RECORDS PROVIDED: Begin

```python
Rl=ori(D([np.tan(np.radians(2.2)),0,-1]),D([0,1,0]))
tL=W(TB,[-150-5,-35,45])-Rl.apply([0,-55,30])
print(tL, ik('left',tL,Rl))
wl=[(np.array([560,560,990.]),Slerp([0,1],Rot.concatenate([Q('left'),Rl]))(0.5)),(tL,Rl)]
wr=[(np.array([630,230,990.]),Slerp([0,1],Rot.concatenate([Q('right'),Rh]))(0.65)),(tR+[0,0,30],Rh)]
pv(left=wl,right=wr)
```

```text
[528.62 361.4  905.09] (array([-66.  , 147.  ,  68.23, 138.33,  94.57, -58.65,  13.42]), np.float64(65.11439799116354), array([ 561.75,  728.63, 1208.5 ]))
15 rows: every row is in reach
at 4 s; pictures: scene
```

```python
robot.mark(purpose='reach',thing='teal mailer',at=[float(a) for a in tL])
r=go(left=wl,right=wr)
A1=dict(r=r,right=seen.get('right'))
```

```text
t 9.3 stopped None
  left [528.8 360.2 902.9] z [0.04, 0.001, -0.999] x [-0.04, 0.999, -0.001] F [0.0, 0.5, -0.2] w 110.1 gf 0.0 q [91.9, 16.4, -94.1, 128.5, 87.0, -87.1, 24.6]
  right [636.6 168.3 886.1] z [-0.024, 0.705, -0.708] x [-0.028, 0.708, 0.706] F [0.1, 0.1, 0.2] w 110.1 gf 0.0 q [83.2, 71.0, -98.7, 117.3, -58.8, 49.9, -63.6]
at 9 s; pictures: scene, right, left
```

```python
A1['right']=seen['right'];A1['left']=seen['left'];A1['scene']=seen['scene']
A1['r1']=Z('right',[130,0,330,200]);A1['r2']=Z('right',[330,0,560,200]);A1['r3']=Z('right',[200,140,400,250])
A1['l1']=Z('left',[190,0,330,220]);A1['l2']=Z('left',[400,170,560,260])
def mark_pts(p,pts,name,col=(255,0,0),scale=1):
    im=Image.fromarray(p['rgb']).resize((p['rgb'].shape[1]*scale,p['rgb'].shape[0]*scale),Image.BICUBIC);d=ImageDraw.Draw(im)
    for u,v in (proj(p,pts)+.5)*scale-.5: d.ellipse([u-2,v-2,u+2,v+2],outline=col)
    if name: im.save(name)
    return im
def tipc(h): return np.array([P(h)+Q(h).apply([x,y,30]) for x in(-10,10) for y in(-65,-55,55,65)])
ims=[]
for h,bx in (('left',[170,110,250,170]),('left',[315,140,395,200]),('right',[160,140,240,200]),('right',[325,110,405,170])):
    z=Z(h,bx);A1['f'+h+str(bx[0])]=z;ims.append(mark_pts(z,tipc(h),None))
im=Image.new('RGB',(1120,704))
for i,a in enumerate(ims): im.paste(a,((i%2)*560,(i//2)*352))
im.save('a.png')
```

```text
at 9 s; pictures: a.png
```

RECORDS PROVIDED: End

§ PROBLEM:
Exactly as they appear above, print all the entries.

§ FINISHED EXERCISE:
```python
Rl=ori(D([np.tan(np.radians(2.2)),0,-1]),D([0,1,0]))
tL=W(TB,[-150-5,-35,45])-Rl.apply([0,-55,30])
print(tL, ik('left',tL,Rl))
wl=[(np.array([560,560,990.]),Slerp([0,1],Rot.concatenate([Q('left'),Rl]))(0.5)),(tL,Rl)]
wr=[(np.array([630,230,990.]),Slerp([0,1],Rot.concatenate([Q('right'),Rh]))(0.65)),(tR+[0,0,30],Rh)]
pv(left=wl,right=wr)
```

```text
[528.62 361.4  905.09] (array([-66.  , 147.  ,  68.23, 138.33,  94.57, -58.65,  13.42]), np.float64(65.11439799116354), array([ 561.75,  728.63, 1208.5 ]))
15 rows: every row is in reach
at 4 s; pictures: scene
```

```python
robot.mark(purpose='reach',thing='teal mailer',at=[float(a) for a in tL])
r=go(left=wl,right=wr)
A1=dict(r=r,right=seen.get('right'))
```

```text
t 9.3 stopped None
  left [528.8 360.2 902.9] z [0.04, 0.001, -0.999] x [-0.04, 0.999, -0.001] F [0.0, 0.5, -0.2] w 110.1 gf 0.0 q [91.9, 16.4, -94.1, 128.5, 87.0, -87.1, 24.6]
  right [636.6 168.3 886.1] z [-0.024, 0.705, -0.708] x [-0.028, 0.708, 0.706] F [0.1, 0.1, 0.2] w 110.1 gf 0.0 q [83.2, 71.0, -98.7, 117.3, -58.8, 49.9, -63.6]
at 9 s; pictures: scene, right, left
```

```python
A1['right']=seen['right'];A1['left']=seen['left'];A1['scene']=seen['scene']
A1['r1']=Z('right',[130,0,330,200]);A1['r2']=Z('right',[330,0,560,200]);A1['r3']=Z('right',[200,140,400,250])
A1['l1']=Z('left',[190,0,330,220]);A1['l2']=Z('left',[400,170,560,260])
def mark_pts(p,pts,name,col=(255,0,0),scale=1):
    im=Image.fromarray(p['rgb']).resize((p['rgb'].shape[1]*scale,p['rgb'].shape[0]*scale),Image.BICUBIC);d=ImageDraw.Draw(im)
    for u,v in (proj(p,pts)+.5)*scale-.5: d.ellipse([u-2,v-2,u+2,v+2],outline=col)
    if name: im.save(name)
    return im
def tipc(h): return np.array([P(h)+Q(h).apply([x,y,30]) for x in(-10,10) for y in(-65,-55,55,65)])
ims=[]
for h,bx in (('left',[170,110,250,170]),('left',[315,140,395,200]),('right',[160,140,240,200]),('right',[325,110,405,170])):
    z=Z(h,bx);A1['f'+h+str(bx[0])]=z;ims.append(mark_pts(z,tipc(h),None))
im=Image.new('RGB',(1120,704))
for i,a in enumerate(ims): im.paste(a,((i%2)*560,(i//2)*352))
im.save('a.png')
```

```text
at 9 s; pictures: a.png
```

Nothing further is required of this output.